Tal vez, después de todo, el crimen no se habría cometido en condiciones tan cínicas. Supongamos que Cayley haya sostenido por la tarde con su primo una discusión a propósito de esa joven que ambos cortejaban. Supongamos que Cayley haya matado a Marc, o voluntariamente en un acceso de cólera, o accidentalmente queriendo sólo golpearlo para arrojarlo a tierra.
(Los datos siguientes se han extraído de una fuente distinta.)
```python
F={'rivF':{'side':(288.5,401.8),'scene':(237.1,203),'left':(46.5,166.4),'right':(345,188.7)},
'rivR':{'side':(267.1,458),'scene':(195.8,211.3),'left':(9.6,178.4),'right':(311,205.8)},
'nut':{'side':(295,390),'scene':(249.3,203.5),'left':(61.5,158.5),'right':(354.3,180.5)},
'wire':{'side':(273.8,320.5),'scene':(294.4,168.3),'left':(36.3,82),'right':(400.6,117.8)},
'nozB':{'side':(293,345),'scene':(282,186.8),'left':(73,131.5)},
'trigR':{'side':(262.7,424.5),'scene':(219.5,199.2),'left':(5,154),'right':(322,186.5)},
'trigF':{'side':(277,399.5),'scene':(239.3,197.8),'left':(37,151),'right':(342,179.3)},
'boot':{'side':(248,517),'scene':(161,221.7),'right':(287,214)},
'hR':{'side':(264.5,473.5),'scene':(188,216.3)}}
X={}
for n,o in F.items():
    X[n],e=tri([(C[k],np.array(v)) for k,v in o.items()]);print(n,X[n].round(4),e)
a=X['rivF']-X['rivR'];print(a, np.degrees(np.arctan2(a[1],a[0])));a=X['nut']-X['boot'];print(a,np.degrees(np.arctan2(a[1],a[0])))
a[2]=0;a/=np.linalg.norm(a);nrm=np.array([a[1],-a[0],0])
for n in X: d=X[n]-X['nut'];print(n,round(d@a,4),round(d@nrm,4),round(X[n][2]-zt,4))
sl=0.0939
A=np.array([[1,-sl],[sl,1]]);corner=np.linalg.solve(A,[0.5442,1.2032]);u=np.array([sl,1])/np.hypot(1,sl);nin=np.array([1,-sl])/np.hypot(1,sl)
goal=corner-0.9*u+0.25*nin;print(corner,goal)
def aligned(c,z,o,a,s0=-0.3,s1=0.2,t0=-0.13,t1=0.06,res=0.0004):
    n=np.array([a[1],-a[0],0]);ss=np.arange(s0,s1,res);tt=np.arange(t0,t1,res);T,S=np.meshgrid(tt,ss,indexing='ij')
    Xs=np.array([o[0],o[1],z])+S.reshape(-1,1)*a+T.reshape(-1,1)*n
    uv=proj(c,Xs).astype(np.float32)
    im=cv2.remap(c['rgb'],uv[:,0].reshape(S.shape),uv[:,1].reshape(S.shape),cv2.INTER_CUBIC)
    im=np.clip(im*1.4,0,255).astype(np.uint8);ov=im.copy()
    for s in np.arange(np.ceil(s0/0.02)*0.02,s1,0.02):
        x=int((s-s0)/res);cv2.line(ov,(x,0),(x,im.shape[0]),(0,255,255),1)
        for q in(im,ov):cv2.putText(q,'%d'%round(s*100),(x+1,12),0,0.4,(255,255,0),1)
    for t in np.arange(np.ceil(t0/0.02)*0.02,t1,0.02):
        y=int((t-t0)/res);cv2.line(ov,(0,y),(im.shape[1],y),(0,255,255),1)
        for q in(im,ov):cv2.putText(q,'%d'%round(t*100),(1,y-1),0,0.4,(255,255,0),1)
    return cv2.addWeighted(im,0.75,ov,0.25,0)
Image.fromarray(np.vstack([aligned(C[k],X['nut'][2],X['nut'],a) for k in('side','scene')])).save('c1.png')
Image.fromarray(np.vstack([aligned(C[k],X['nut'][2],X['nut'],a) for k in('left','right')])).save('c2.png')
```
Supongamos que esto haya ocurrido en el pasaje, a eso de las dos, sea que Cayley hubiera conducido allí de intento a Marc, sea que el propio Marc le propusiera dar una vuelta por el sitio (Marc debía hallarse prendado de aquel pasaje secreto y sin duda iba a menudo a contemplarlo por puro placer). Supongamos a Cayley con aquel cadáver a sus pies. Siente ya cerrarse en torno de su cuello la soga del castigo. Su pensamiento, enloquecido, se orienta en una dirección, luego en otra, buscando frenéticamente una salida. Repentinamente, sin establecer de momento relación alguna entre aquel recuerdo y su situación, se acuerda que Robert se ha anunciado para las tres. Maquinalmente, consulta su reloj… falta una media hora. Es preciso encontrar un medio, muy rápido, inmediatamente. ¿Enterrar el cuerpo en el pasaje y dejar creer que Marc ha huido, despavorido a la noticia de la llegada de su hermano? No. Todos los presentes en el desayuno comprobaron que Marc, aunque fastidiado por la reaparición de aquella oveja descarriada, no estaba de ningún modo aterrorizado. La historia no cuajaba. La trama era verdaderamente demasiado frágil… Entonces, ¿pretender que Marc vio a su hermano y que se querellaron? Disponer todas las apariencias de modo de hacer creer que Robert mató a Marc.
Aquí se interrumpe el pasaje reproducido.